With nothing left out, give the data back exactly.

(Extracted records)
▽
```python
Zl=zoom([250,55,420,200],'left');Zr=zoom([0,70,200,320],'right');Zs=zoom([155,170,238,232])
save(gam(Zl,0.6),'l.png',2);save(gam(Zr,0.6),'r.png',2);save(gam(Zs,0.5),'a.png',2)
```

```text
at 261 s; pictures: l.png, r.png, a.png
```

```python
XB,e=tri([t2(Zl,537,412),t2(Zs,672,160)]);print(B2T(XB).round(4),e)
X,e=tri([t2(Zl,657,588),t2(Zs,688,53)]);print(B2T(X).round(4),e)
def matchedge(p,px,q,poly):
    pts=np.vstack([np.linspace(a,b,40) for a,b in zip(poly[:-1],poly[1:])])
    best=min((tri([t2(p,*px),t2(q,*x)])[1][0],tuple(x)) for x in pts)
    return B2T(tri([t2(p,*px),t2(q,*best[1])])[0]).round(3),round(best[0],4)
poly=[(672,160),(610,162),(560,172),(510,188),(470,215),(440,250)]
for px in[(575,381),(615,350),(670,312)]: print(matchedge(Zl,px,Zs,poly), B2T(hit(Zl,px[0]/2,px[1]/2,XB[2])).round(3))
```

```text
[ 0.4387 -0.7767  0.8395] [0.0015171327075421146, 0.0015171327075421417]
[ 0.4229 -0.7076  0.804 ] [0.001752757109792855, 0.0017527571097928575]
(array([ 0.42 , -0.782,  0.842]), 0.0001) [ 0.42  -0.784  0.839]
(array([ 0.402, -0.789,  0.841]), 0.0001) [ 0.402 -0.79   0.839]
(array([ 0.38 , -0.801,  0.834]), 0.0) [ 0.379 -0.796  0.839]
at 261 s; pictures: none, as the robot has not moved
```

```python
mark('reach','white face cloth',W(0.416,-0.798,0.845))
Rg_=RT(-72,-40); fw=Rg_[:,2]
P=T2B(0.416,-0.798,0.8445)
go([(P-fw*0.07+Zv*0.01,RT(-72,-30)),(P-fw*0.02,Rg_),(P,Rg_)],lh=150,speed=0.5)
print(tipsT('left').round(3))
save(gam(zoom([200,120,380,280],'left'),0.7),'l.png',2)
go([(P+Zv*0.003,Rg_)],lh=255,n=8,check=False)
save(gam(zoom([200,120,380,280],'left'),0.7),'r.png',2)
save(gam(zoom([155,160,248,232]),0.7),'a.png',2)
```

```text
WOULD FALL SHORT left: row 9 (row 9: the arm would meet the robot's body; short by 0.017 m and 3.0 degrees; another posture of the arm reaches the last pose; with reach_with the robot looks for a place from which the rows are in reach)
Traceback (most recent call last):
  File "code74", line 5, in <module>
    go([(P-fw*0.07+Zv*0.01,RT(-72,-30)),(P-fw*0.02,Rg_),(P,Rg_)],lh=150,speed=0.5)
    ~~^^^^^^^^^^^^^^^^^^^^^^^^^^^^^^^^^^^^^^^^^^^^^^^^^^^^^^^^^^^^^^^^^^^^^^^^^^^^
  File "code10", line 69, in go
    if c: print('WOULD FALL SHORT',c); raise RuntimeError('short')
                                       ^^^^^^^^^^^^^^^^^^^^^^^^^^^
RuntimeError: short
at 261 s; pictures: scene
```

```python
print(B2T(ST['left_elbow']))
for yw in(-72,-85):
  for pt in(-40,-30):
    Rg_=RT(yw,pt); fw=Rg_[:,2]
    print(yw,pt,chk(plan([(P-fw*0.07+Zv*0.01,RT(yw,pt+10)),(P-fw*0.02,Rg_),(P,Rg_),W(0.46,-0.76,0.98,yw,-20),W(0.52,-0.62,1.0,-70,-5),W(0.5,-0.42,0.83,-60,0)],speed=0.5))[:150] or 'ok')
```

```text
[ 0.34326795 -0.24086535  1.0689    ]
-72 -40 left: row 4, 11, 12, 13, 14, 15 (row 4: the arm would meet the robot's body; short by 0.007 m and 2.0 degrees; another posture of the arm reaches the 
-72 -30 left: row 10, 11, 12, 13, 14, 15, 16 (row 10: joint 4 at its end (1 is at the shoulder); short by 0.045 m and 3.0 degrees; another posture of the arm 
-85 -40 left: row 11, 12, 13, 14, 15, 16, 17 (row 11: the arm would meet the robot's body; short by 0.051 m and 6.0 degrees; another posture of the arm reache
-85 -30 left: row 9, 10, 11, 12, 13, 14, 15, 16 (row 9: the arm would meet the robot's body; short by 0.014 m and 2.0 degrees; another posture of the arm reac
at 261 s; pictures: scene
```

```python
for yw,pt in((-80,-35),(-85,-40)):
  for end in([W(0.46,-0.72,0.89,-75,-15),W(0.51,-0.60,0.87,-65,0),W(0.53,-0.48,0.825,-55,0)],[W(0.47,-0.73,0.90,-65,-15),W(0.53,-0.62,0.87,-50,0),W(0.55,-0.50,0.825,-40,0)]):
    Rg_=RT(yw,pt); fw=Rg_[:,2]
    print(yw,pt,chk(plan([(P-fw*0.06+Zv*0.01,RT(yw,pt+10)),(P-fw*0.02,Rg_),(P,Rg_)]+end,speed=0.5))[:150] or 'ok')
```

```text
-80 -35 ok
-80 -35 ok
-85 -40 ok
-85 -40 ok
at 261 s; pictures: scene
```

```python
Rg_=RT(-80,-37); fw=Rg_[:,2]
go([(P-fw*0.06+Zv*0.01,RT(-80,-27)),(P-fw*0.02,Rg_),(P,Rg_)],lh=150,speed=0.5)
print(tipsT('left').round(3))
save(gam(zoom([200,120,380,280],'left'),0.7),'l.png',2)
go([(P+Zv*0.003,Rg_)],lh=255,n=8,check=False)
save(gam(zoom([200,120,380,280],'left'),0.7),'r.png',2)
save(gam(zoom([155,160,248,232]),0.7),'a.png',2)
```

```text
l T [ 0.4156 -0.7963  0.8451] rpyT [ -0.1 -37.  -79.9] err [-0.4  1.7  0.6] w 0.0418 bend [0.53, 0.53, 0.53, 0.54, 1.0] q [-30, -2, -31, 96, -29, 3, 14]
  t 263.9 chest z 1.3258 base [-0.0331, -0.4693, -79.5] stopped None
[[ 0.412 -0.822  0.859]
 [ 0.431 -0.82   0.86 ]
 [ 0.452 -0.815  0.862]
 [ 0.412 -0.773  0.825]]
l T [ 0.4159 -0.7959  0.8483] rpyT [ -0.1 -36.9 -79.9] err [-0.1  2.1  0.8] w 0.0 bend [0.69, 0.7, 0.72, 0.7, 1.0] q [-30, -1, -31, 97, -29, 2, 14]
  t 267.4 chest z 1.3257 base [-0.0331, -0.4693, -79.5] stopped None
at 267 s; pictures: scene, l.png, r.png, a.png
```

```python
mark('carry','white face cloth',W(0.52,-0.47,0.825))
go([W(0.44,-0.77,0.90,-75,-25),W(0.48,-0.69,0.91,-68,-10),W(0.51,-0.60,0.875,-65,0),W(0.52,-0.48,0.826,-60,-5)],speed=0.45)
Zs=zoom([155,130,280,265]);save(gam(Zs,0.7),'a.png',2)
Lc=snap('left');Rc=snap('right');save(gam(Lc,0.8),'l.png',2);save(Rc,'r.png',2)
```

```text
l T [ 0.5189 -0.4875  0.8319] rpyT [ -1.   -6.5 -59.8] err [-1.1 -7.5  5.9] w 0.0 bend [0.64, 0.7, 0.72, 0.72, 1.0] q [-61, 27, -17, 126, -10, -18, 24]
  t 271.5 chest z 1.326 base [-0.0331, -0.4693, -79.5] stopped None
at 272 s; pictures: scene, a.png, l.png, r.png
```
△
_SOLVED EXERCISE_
```python
Zl=zoom([250,55,420,200],'left');Zr=zoom([0,70,200,320],'right');Zs=zoom([155,170,238,232])
save(gam(Zl,0.6),'l.png',2);save(gam(Zr,0.6),'r.png',2);save(gam(Zs,0.5),'a.png',2)
```

```text
at 261 s; pictures: l.png, r.png, a.png
```

```python
XB,e=tri([t2(Zl,537,412),t2(Zs,672,160)]);print(B2T(XB).round(4),e)
X,e=tri([t2(Zl,657,588),t2(Zs,688,53)]);print(B2T(X).round(4),e)
def matchedge(p,px,q,poly):
    pts=np.vstack([np.linspace(a,b,40) for a,b in zip(poly[:-1],poly[1:])])
    best=min((tri([t2(p,*px),t2(q,*x)])[1][0],tuple(x)) for x in pts)
    return B2T(tri([t2(p,*px),t2(q,*best[1])])[0]).round(3),round(best[0],4)
poly=[(672,160),(610,162),(560,172),(510,188),(470,215),(440,250)]
for px in[(575,381),(615,350),(670,312)]: print(matchedge(Zl,px,Zs,poly), B2T(hit(Zl,px[0]/2,px[1]/2,XB[2])).round(3))
```

```text
[ 0.4387 -0.7767  0.8395] [0.0015171327075421146, 0.0015171327075421417]
[ 0.4229 -0.7076  0.804 ] [0.001752757109792855, 0.0017527571097928575]
(array([ 0.42 , -0.782,  0.842]), 0.0001) [ 0.42  -0.784  0.839]
(array([ 0.402, -0.789,  0.841]), 0.0001) [ 0.402 -0.79   0.839]
(array([ 0.38 , -0.801,  0.834]), 0.0) [ 0.379 -0.796  0.839]
at 261 s; pictures: none, as the robot has not moved
```

```python
mark('reach','white face cloth',W(0.416,-0.798,0.845))
Rg_=RT(-72,-40); fw=Rg_[:,2]
P=T2B(0.416,-0.798,0.8445)
go([(P-fw*0.07+Zv*0.01,RT(-72,-30)),(P-fw*0.02,Rg_),(P,Rg_)],lh=150,speed=0.5)
print(tipsT('left').round(3))
save(gam(zoom([200,120,380,280],'left'),0.7),'l.png',2)
go([(P+Zv*0.003,Rg_)],lh=255,n=8,check=False)
save(gam(zoom([200,120,380,280],'left'),0.7),'r.png',2)
save(gam(zoom([155,160,248,232]),0.7),'a.png',2)
```

```text
WOULD FALL SHORT left: row 9 (row 9: the arm would meet the robot's body; short by 0.017 m and 3.0 degrees; another posture of the arm reaches the last pose; with reach_with the robot looks for a place from which the rows are in reach)
Traceback (most recent call last):
  File "code74", line 5, in <module>
    go([(P-fw*0.07+Zv*0.01,RT(-72,-30)),(P-fw*0.02,Rg_),(P,Rg_)],lh=150,speed=0.5)
    ~~^^^^^^^^^^^^^^^^^^^^^^^^^^^^^^^^^^^^^^^^^^^^^^^^^^^^^^^^^^^^^^^^^^^^^^^^^^^^
  File "code10", line 69, in go
    if c: print('WOULD FALL SHORT',c); raise RuntimeError('short')
                                       ^^^^^^^^^^^^^^^^^^^^^^^^^^^
RuntimeError: short
at 261 s; pictures: scene
```

```python
print(B2T(ST['left_elbow']))
for yw in(-72,-85):
  for pt in(-40,-30):
    Rg_=RT(yw,pt); fw=Rg_[:,2]
    print(yw,pt,chk(plan([(P-fw*0.07+Zv*0.01,RT(yw,pt+10)),(P-fw*0.02,Rg_),(P,Rg_),W(0.46,-0.76,0.98,yw,-20),W(0.52,-0.62,1.0,-70,-5),W(0.5,-0.42,0.83,-60,0)],speed=0.5))[:150] or 'ok')
```

```text
[ 0.34326795 -0.24086535  1.0689    ]
-72 -40 left: row 4, 11, 12, 13, 14, 15 (row 4: the arm would meet the robot's body; short by 0.007 m and 2.0 degrees; another posture of the arm reaches the 
-72 -30 left: row 10, 11, 12, 13, 14, 15, 16 (row 10: joint 4 at its end (1 is at the shoulder); short by 0.045 m and 3.0 degrees; another posture of the arm 
-85 -40 left: row 11, 12, 13, 14, 15, 16, 17 (row 11: the arm would meet the robot's body; short by 0.051 m and 6.0 degrees; another posture of the arm reache
-85 -30 left: row 9, 10, 11, 12, 13, 14, 15, 16 (row 9: the arm would meet the robot's body; short by 0.014 m and 2.0 degrees; another posture of the arm reac
at 261 s; pictures: scene
```

```python
for yw,pt in((-80,-35),(-85,-40)):
  for end in([W(0.46,-0.72,0.89,-75,-15),W(0.51,-0.60,0.87,-65,0),W(0.53,-0.48,0.825,-55,0)],[W(0.47,-0.73,0.90,-65,-15),W(0.53,-0.62,0.87,-50,0),W(0.55,-0.50,0.825,-40,0)]):
    Rg_=RT(yw,pt); fw=Rg_[:,2]
    print(yw,pt,chk(plan([(P-fw*0.06+Zv*0.01,RT(yw,pt+10)),(P-fw*0.02,Rg_),(P,Rg_)]+end,speed=0.5))[:150] or 'ok')
```

```text
-80 -35 ok
-80 -35 ok
-85 -40 ok
-85 -40 ok
at 261 s; pictures: scene
```

```python
Rg_=RT(-80,-37); fw=Rg_[:,2]
go([(P-fw*0.06+Zv*0.01,RT(-80,-27)),(P-fw*0.02,Rg_),(P,Rg_)],lh=150,speed=0.5)
print(tipsT('left').round(3))
save(gam(zoom([200,120,380,280],'left'),0.7),'l.png',2)
go([(P+Zv*0.003,Rg_)],lh=255,n=8,check=False)
save(gam(zoom([200,120,380,280],'left'),0.7),'r.png',2)
save(gam(zoom([155,160,248,232]),0.7),'a.png',2)
```

```text
l T [ 0.4156 -0.7963  0.8451] rpyT [ -0.1 -37.  -79.9] err [-0.4  1.7  0.6] w 0.0418 bend [0.53, 0.53, 0.53, 0.54, 1.0] q [-30, -2, -31, 96, -29, 3, 14]
  t 263.9 chest z 1.3258 base [-0.0331, -0.4693, -79.5] stopped None
[[ 0.412 -0.822  0.859]
 [ 0.431 -0.82   0.86 ]
 [ 0.452 -0.815  0.862]
 [ 0.412 -0.773  0.825]]
l T [ 0.4159 -0.7959  0.8483] rpyT [ -0.1 -36.9 -79.9] err [-0.1  2.1  0.8] w 0.0 bend [0.69, 0.7, 0.72, 0.7, 1.0] q [-30, -1, -31, 97, -29, 2, 14]
  t 267.4 chest z 1.3257 base [-0.0331, -0.4693, -79.5] stopped None
at 267 s; pictures: scene, l.png, r.png, a.png
```

```python
mark('carry','white face cloth',W(0.52,-0.47,0.825))
go([W(0.44,-0.77,0.90,-75,-25),W(0.48,-0.69,0.91,-68,-10),W(0.51,-0.60,0.875,-65,0),W(0.52,-0.48,0.826,-60,-5)],speed=0.45)
Zs=zoom([155,130,280,265]);save(gam(Zs,0.7),'a.png',2)
Lc=snap('left');Rc=snap('right');save(gam(Lc,0.8),'l.png',2);save(Rc,'r.png',2)
```

```text
l T [ 0.5189 -0.4875  0.8319] rpyT [ -1.   -6.5 -59.8] err [-1.1 -7.5  5.9] w 0.0 bend [0.64, 0.7, 0.72, 0.72, 1.0] q [-61, 27, -17, 126, -10, -18, 24]
  t 271.5 chest z 1.326 base [-0.0331, -0.4693, -79.5] stopped None
at 272 s; pictures: scene, a.png, l.png, r.png
```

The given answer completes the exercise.